President Joe Biden and House Republicans have finally agreed on a deal to raise the government’s debt ceiling, including changes to the federal budget in a number of areas. Analysts say the agreement could have only marginal effects on the US economy.
That’s based on various estimates showing that government spending will be only slightly pared back over the two years of the deal, creating a small effect on overall economic output as measured by gross domestic product, including a limited number of job losses.
The US economy is the world’s largest, so the relatively modest effects on growth could be good news for investors who feared the debt ceiling crisis could have posed a greater and more widespread drag.
“The impacts will be negative but small,” Mark Zandi, chief economist at Moody’s Analytics, told CNN. “When you net it all out, it’s a modest headwind to a sluggish economy, but I don’t think it’s the thing that’s going to blow the economy over into a recession.”
Despite the deal’s limited macroeconomic impact, some analysts say it could also usher in a new era of tighter fiscal policy as congressional lawmakers contend with a national deficit that ballooned during the years of the Covid-19 pandemic.
Here’s what’s in the proposed deal and how it would show up in the broader economy.
What’s in the debt ceiling deal
The deal would suspend the federal government’s $31.4 trillion debt limit through January 2025. It would keep non-defense spending relatively flat in fiscal 2024 and then set a cap of 1% in spending increases for fiscal 2025. The US government’s fiscal year runs from October through September.
In addition to curbing spending, the deal would protect veterans’ health care benefits, temporarily broaden work requirements for certain adults receiving food assistance benefits, claw back some Covid-19 relief funds, cut funding for the Internal Revenue Service, restart student loan repayments, maintain climate measures, and expedite a natural gas pipeline in West Virginia.
The Congressional Budget Office is expected to release a detailed analysis of the deal some time this week.
The proposed deal still has to pass through both chambers of Congress and be signed into law by Biden, though financial markets have responded positively and some companies have already seen their stock rise. The US House is on track to vote on the deal Wednesday evening. If the bill passes, a Senate vote is likely as soon as Thursday.
The debt deal and GDP
Economists at Goldman Sachs expect the deal to reduce federal spending by as much as 0.2% of gross domestic product per year over the two years of the deal, compared with their baseline estimate.
“The boost to funding Congress approved late last year for FY23 was so large (nearly 10% year over year) that overall discretionary spending is likely to be slightly higher in real terms next year despite the new caps,” Goldman Sachs economists wrote in an analyst note.
However, Ian Shepherdson, chief economist at Pantheon Macroeconomics, said in a webinar that he expects the deal to reduce GDP growth by about 0.2% in 2024 and by a further 0.1% in 2025, which are “well within the margin of GDP measurement error.”
And Gregory Daco, EY-Parthenon’s chief economist, estimated that the proposed deal would have a 0.3% drag on real GDP in 2024 and lead to 250,000 job losses. The economy had about 161 million filled jobs in April, according to data from the Bureau of Labor Statistics.
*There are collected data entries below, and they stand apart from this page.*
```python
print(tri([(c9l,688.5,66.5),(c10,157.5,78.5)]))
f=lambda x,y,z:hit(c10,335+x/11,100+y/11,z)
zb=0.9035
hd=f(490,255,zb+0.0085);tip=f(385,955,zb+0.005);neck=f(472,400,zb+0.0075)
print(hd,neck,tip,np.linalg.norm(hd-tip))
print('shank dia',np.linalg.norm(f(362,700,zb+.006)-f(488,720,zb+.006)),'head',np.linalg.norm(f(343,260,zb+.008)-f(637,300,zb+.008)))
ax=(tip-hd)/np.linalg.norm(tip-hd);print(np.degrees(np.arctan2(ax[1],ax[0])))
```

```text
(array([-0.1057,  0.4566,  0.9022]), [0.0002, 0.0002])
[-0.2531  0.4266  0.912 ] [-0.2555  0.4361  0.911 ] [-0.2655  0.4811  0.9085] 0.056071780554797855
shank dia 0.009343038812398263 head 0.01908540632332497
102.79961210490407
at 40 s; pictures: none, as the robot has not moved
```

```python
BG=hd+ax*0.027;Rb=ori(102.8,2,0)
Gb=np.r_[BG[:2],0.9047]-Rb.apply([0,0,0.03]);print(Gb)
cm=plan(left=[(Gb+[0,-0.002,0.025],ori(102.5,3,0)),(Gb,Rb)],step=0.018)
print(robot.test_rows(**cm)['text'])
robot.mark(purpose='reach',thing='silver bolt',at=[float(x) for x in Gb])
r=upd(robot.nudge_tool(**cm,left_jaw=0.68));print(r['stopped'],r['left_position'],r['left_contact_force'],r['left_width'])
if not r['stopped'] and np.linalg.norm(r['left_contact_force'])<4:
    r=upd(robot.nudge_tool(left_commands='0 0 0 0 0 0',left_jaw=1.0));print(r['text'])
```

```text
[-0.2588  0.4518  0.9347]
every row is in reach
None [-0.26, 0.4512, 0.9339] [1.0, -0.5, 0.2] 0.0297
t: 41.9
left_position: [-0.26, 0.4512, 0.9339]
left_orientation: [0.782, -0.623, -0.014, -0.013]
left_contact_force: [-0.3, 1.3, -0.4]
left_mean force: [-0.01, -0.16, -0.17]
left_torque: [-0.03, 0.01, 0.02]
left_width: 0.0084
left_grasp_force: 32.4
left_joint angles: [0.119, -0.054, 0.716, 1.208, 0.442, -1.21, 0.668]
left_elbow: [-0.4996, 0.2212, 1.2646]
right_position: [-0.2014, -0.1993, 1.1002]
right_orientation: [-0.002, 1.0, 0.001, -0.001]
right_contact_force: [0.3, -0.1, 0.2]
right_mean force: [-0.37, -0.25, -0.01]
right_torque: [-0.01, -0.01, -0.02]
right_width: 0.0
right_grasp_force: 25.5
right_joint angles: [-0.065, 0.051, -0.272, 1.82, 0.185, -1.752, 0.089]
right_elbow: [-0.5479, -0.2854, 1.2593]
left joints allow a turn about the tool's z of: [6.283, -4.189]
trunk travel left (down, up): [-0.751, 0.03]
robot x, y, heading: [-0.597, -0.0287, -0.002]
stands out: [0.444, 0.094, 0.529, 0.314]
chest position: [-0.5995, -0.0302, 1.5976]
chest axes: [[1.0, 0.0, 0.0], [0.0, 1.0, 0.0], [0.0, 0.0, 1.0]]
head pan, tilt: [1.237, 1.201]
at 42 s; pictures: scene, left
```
At least for now, the light at the end of tunnel in the form of a debt-ceiling deal seems to have reassured financial markets.
“Getting this uncertainty out of the way for markets and decision makers has a real impact,” said Mike Skordeles, head of US economics at Truist Advisory Services.
The resumption of student loan payments later this year, which was planned even before the debt ceiling drama, would also have a minor macroeconomic impact, since Americans’ savings accounts remain in good shape, along with the labor market holding up for now, Zandi said.
But one analyst said the deal might mark the beginning of an era of austerity, defined as a set of economic policies aimed at controlling debt.
“What we’re seeing in this deal is really just the first step in a series of austerity measures that could be on the horizon to rein in those interest costs that seem to be getting ever larger as we progress through the 2020s and into the 2030s,” Michael Reynolds, vice president of Investment Strategy at Glenmede, told CNN.
“Investors are going to need to sort of grapple with the fact that it’s probably biased lower spending from the federal government going forward. Even accounting for this change, there may be other changes in the pipeline that would further reduced spending.”